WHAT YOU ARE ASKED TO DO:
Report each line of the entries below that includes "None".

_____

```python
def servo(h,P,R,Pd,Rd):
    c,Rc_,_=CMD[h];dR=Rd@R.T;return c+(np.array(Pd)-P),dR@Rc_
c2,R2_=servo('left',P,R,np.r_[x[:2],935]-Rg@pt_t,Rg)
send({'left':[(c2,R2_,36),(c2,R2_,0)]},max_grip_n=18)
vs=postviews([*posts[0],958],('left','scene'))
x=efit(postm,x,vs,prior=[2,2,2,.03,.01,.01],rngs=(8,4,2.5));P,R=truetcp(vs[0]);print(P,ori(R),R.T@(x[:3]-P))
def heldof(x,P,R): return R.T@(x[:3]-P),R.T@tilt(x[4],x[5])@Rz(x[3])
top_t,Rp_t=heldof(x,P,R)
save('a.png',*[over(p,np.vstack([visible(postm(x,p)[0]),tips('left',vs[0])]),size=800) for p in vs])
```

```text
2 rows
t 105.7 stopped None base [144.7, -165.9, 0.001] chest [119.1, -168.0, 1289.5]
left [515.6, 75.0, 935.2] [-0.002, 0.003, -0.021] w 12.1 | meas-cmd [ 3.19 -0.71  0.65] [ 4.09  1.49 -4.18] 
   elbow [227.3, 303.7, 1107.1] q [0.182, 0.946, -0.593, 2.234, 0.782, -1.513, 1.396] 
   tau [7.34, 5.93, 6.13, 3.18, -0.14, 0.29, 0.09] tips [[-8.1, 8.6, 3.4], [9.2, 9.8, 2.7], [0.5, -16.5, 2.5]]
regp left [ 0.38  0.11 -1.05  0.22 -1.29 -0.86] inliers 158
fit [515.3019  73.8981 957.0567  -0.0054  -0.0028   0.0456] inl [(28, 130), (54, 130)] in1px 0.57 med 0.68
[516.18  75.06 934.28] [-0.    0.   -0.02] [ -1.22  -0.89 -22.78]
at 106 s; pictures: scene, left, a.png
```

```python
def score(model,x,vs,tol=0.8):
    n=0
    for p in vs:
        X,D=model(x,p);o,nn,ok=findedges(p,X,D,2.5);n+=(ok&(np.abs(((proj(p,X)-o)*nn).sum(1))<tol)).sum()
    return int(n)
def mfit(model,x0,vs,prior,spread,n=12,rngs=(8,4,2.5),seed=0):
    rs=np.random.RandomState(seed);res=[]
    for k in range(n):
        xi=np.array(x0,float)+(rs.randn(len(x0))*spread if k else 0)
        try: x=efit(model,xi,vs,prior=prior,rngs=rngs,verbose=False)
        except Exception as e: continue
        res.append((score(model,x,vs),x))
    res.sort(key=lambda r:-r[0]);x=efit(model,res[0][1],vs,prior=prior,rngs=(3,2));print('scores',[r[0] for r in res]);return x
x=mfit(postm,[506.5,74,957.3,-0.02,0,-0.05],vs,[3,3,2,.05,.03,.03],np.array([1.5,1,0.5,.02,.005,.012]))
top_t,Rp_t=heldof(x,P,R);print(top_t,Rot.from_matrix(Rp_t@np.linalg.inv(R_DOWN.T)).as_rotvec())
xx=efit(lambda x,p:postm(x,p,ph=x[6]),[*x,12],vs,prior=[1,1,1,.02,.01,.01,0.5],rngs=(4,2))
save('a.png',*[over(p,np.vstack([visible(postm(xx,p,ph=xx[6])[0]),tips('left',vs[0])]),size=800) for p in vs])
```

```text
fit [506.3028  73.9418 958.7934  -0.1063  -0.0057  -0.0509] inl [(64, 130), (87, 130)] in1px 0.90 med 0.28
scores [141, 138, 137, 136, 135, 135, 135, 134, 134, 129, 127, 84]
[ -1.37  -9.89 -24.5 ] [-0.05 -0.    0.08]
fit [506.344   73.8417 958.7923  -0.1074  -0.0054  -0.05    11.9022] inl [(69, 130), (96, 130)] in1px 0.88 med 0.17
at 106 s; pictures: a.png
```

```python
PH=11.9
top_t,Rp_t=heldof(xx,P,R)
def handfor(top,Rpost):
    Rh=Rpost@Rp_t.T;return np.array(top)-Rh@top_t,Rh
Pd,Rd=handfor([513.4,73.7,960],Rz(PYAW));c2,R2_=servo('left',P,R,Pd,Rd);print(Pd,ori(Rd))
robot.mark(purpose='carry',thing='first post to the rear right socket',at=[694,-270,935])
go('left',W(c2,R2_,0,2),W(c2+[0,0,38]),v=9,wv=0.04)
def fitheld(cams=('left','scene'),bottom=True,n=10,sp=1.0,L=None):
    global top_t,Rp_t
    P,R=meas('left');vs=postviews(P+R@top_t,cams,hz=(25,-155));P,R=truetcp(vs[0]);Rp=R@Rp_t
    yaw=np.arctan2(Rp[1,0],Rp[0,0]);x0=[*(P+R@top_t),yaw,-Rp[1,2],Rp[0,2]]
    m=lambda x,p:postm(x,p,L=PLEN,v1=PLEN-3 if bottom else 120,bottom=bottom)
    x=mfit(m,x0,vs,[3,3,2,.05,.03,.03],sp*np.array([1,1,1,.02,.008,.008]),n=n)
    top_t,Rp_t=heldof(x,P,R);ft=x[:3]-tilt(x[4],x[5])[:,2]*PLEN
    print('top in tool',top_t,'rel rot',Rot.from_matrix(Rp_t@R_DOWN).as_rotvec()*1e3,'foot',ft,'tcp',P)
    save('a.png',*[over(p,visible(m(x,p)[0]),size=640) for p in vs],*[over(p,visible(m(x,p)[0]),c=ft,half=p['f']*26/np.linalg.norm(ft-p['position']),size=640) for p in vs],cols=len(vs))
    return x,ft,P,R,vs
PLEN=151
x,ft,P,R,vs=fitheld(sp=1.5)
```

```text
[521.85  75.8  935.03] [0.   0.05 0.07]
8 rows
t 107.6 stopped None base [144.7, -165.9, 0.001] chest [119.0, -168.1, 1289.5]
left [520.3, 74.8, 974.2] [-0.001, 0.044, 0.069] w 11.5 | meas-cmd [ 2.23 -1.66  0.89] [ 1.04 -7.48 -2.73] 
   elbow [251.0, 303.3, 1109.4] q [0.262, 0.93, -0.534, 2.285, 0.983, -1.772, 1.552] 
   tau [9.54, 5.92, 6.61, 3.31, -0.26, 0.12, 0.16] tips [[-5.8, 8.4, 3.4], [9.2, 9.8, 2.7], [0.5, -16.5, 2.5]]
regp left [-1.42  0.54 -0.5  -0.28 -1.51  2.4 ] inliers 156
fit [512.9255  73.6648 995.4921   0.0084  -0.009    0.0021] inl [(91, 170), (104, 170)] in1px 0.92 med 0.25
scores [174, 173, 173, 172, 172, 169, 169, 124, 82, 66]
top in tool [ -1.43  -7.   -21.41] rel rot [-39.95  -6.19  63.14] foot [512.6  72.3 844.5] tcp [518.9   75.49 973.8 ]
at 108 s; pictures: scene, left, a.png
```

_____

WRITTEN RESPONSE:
t 105.7 stopped None base [144.7, -165.9, 0.001] chest [119.1, -168.0, 1289.5]
def fitheld(cams=('left','scene'),bottom=True,n=10,sp=1.0,L=None):
t 107.6 stopped None base [144.7, -165.9, 0.001] chest [119.0, -168.1, 1289.5]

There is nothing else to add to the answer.